When Calamity Strikes: Business Communication in a Crisis

Communication Skills

When the bubble bursts, the balloon pops, and the cookie crumbles — you get the drift — i.e., when your business is facing a crisis, what should you do? A lot of things. Crisis management is at the top of the list, and crisis communication is one of its most crucial components.

Telling your stakeholders (including customers and clients) about the crisis, doing so immediately, talking humbly, honestly, and candidly, and providing constant updates is a priority. In short, when faced with a potentially catastrophic issue, a business must communicate promptly, correctly, and frequently. This is how media training can help.

What Is Media Training and Why Do You Need It in a Crisis?

Media training is a specialized communication skill enhancement program that teaches people to talk to the public and the media. It will help you make announcements, respond to interview questions, and handle hostile interactions.

Media training is for anyone who must make official announcements and may deal with members of the press. It is generally useful for anyone whose job description involves releasing statements and communicating with the media (e.g., company spokesperson, public relations officer, social media manager, etc.).

Celebrities, politicians, business leaders, and their respective agents — anyone journalists and reporters routinely interview, who are usually under public scrutiny, or those who speak on behalf of such personalities — can benefit from media training.

The overarching goal of media training is to empower individuals to communicate with precision and clarity, remain in control during the conversation, and convey what must be said without straying from the message.

It is particularly useful during times of crisis, when public and media interest in a business, especially in its crisis handling and response, are naturally high.

During a crisis, you need to release statements on your websites and socials. You may be interviewed and asked to explain and answer questions. With media training, you can do these things correctly and effectively and even leverage the crisis to your business’s advantage.

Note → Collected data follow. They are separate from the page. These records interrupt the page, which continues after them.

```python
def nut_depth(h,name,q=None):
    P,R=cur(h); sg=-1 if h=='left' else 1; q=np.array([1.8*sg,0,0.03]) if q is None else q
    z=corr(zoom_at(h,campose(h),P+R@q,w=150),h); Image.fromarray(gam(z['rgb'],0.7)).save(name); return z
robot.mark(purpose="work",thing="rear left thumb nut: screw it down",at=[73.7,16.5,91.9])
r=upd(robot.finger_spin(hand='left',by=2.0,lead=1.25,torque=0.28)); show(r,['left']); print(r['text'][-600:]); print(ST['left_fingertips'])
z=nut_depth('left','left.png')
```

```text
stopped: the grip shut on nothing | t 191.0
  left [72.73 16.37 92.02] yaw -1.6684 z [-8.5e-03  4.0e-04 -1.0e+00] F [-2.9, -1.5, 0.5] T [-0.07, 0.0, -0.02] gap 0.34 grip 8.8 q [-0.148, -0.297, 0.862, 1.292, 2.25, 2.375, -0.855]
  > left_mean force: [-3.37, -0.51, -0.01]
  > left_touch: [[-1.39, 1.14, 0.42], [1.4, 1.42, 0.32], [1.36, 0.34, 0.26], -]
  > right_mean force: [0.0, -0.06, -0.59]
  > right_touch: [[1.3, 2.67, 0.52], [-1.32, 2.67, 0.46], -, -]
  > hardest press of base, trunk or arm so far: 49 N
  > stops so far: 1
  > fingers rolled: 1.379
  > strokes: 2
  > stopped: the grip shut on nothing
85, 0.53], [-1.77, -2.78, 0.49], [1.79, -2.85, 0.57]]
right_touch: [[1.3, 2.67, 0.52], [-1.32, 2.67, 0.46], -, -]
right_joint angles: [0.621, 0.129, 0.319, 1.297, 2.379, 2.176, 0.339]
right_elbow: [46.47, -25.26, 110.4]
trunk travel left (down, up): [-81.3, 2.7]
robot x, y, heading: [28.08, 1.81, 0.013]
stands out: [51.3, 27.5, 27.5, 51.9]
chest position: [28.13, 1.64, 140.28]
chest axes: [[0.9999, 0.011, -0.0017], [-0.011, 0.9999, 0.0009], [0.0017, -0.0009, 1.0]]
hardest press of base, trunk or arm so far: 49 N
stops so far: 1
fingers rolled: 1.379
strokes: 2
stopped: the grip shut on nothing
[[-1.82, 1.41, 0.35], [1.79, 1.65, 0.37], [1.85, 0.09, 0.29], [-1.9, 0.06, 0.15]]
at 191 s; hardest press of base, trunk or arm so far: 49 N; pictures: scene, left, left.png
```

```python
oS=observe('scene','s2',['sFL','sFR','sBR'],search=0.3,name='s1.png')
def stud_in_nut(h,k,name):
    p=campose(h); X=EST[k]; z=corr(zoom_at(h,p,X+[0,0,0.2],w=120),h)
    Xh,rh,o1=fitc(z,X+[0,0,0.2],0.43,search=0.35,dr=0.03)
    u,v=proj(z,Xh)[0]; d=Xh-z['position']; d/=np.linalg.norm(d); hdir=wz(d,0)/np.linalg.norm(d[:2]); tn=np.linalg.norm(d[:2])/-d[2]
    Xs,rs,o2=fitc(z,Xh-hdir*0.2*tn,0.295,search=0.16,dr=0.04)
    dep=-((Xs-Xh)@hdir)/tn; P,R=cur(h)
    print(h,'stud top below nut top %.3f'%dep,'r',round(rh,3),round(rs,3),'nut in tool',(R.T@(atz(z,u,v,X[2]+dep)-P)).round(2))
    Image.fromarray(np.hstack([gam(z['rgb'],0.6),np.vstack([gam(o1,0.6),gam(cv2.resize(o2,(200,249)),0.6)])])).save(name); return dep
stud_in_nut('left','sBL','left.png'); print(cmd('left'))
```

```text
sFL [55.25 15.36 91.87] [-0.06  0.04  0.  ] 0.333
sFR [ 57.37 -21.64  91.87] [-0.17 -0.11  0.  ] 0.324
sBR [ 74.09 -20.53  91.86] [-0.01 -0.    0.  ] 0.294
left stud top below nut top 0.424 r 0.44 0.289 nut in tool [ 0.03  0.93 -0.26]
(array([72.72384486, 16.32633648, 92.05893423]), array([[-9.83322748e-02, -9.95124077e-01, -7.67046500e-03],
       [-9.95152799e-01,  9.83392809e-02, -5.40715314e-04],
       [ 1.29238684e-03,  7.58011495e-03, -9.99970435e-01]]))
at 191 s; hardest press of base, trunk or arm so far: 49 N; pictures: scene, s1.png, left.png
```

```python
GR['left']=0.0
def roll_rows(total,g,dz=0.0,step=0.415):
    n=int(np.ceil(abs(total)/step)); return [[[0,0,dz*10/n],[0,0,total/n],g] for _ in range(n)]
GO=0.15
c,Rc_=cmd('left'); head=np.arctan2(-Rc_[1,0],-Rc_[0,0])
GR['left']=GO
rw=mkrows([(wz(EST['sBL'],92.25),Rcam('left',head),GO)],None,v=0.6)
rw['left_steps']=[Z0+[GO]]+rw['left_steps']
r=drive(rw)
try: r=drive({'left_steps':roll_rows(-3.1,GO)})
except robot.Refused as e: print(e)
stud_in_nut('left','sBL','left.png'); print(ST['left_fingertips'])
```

KFC: Own It and Talk About It

In 2018, KFC United Kingdom experienced supply chain issues that closed almost 900 locations. People were upset about it, and the company suffered, its brand impression score dropping to -12.

KFC handled the crisis incredibly well, paying for full-page ads showing a KFC bucket with the letters rearranged so they read FCK. This demonstrated self-awareness for the brand — it told people KFC was aware it messed up — but it did so in such a tongue-in-cheek way people couldn’t help but laugh (or smile) about it.

Additionally, KFC provided constant updates about its supply situation on its website and actively responded to questions on its social media platforms.

This example may not involve an interview with a KFC spokesperson, but it still demonstrates the company’s excellent media and crisis-handling skills.

Starbucks: Respond Promptly and Say It Correctly

Starbucks faced a more severe problem in 2018. Their crisis involved a Philadelphia store calling the police to arrest two African American men who were waiting for a friend to arrive. The altercation was caught on video, grew viral, and sparked nationwide protests and widespread calls to boycott Starbucks on social media.

In response to the crisis, Starbucks immediately released a statement acknowledging the incident. However, upon realizing that the company’s written acknowledgment was insufficient and that the situation was graver than the company might have initially thought, Starbucks followed it up with a video statement from its CEO, Kevin Johnson.

If you have time, you can listen to Johnson’s statement here. Note his consistently apologetic and humble tone, beginning with a personal apology to the gentlemen who had been arrested. Using “reprehensible” to describe what happened and stating unequivocally that the gentlemen did not deserve the treatment they got clearly indicated that the company was aware it was in the wrong.

Johnson took personal accountability by saying he was to blame. He also promised to institute measures to ensure it will not happen again. In line with this, Starbucks conducted a racial bias training for its U.S. employees.

This crisis did not leave Starbucks unscathed. For instance, the company had to pay an undisclosed amount to the gentlemen involved in the incident and, just recently, it lost in a suit filed by a regional manager who was fired one month after the incident (the jury awarded the employee $25.6 million).

Even so, Starbucks’ swift response, especially how the CEO communicated his personal and the company’s “mea culpas” through his language and actions during and after the crisis, might have saved the company from a worse fate.

Learn to Communicate (Well) in a Crisis

When a company is experiencing a crisis, especially for something it did wrong, its leadership and spokespersons have two choices. They can respond quickly, acknowledge the matter, apologize, and take personal accountability. Alternatively, they can ignore the problem, shift the blame to another party, and hope the issue soon goes away.

If you’re wondering which option is the right course of action, think back to 2017, specifically the incident involving Dr. David Dao and United Airlines. When it happened, United’s CEO blamed Dao and called him belligerent and disruptive. Consequently, the public responded with #boycottUnited hashtags. In the end, the company accepted full responsibility, but at that point, the damage had already been done.

Just in case it’s not clear, when in a crisis, always address the issue promptly and sincerely accept responsibility, especially if it’s due to your mistake, then talk to a business advisory company to explore future steps and your risk mitigation options.

Finally, to ensure key personnel (including your CEO and company spokespersons) are prepared to address the media and the public when a crisis strikes, make them undergo media training.